Professional ethics and the role of chartered societies: a case study

AUTHOR
John Lindsay

ABSTRACT

As the combination of computation and telecommunications becomes ubiquitous the boundaries of public life and private life blur further than contracts of employment have previously clarified. Professionals who exercise a degree of freedom and control over workplace organisation now have a more difficult task in deciding which sorts of activities should be organised through which sort of social processes, in particular which are illegal and which are legal, and the relationship between legality, business practice and ethics.

When these professionals are also members of societies which exist under some sort of “charter” which binds them to ethical responsibility, usually to “fellow professionals, employers and society” or some similar formulation, the policies of the society become political in a way which is difficult to reconcile while keeping an “open society”.
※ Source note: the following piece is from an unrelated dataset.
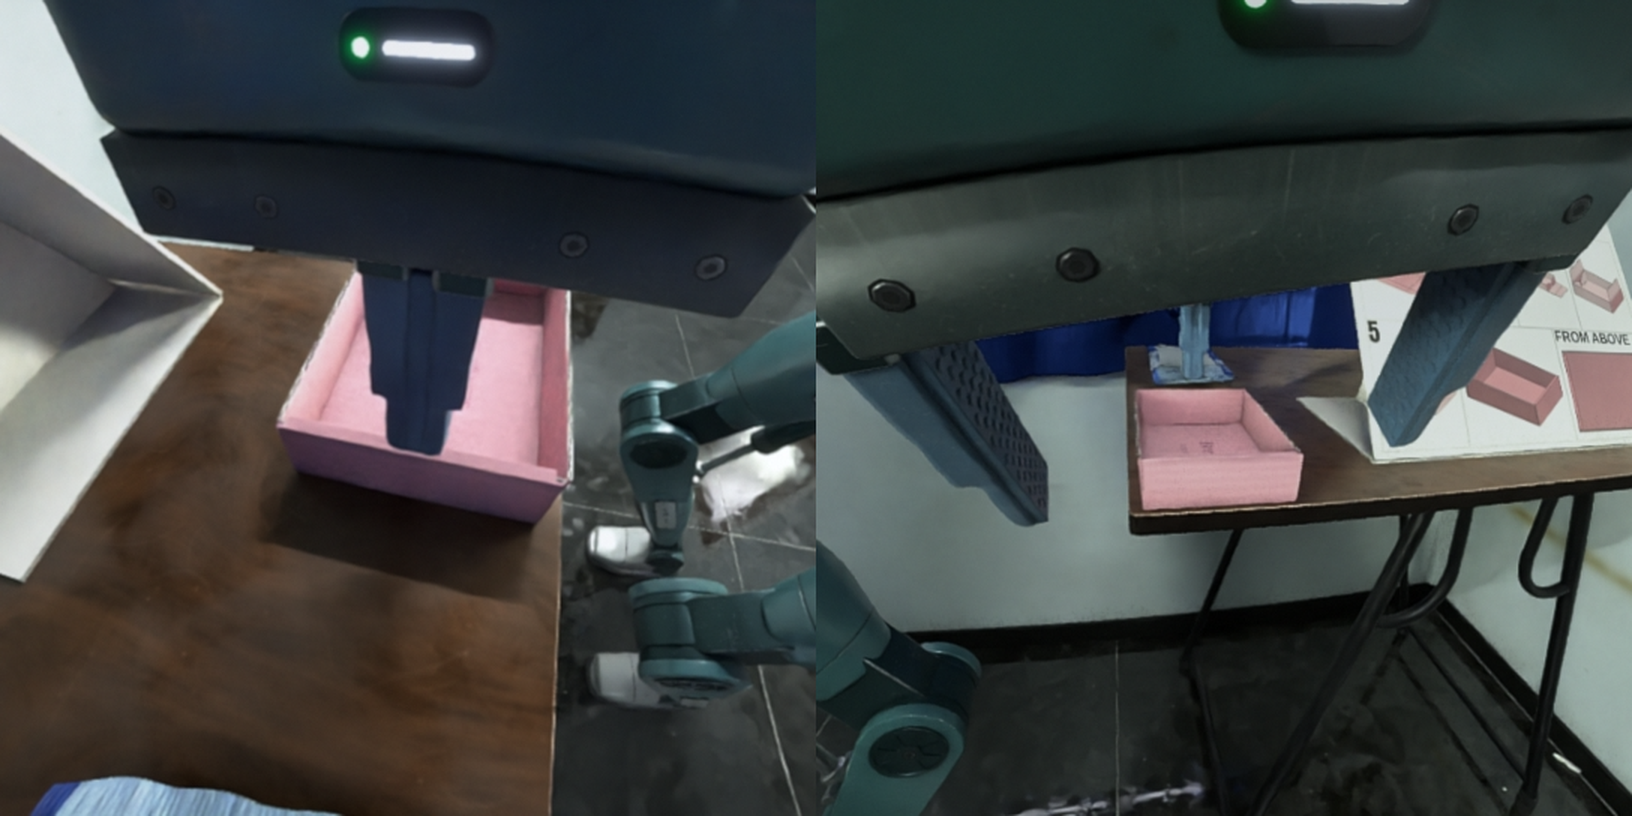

This paper will describe the origination, conduct and conclusion of a case study in which a professional society in Britain, existing by Royal Charter, had to work out a policy on the issue of pornography in information and communication technologies. The author was a member of the task group set up to formulate a position. The result suggested a separation of categories of ethical responsibility involving workplace, university, school, home, closed public spaces and open public spaces.

It identified a number of issues in which the impact of the technology on existing social relations is not widely and clearly understood, including: to know, publish, photo, group, reasonable, misuse, guilty, public good and fantasy.

These developments create ethical problems for professionals in making a wide range of decisions in their public and private lives, in which the professional society may then play a role which is different from the political party, trades union, employers confederation or other civic associations. The paper suggests a role which this society can play and a method by which it might be played.

The issue of pornography is only an exemplar of a wider range including at least:

  • Intellectual property – its defence, protection, leverage, rights;
  • Information access – as historically understood in librarianship; Data protection – defending the integrity of the individual personal data subject;
  • Security and encryption – in particular right of access;
  • Harassment – probably not much different from workplace protection.

Each of these raise a range of ethical issues in which the guidance of the professional society will be significant, for example in the proposal of the British government to produce a “freedom of information” act.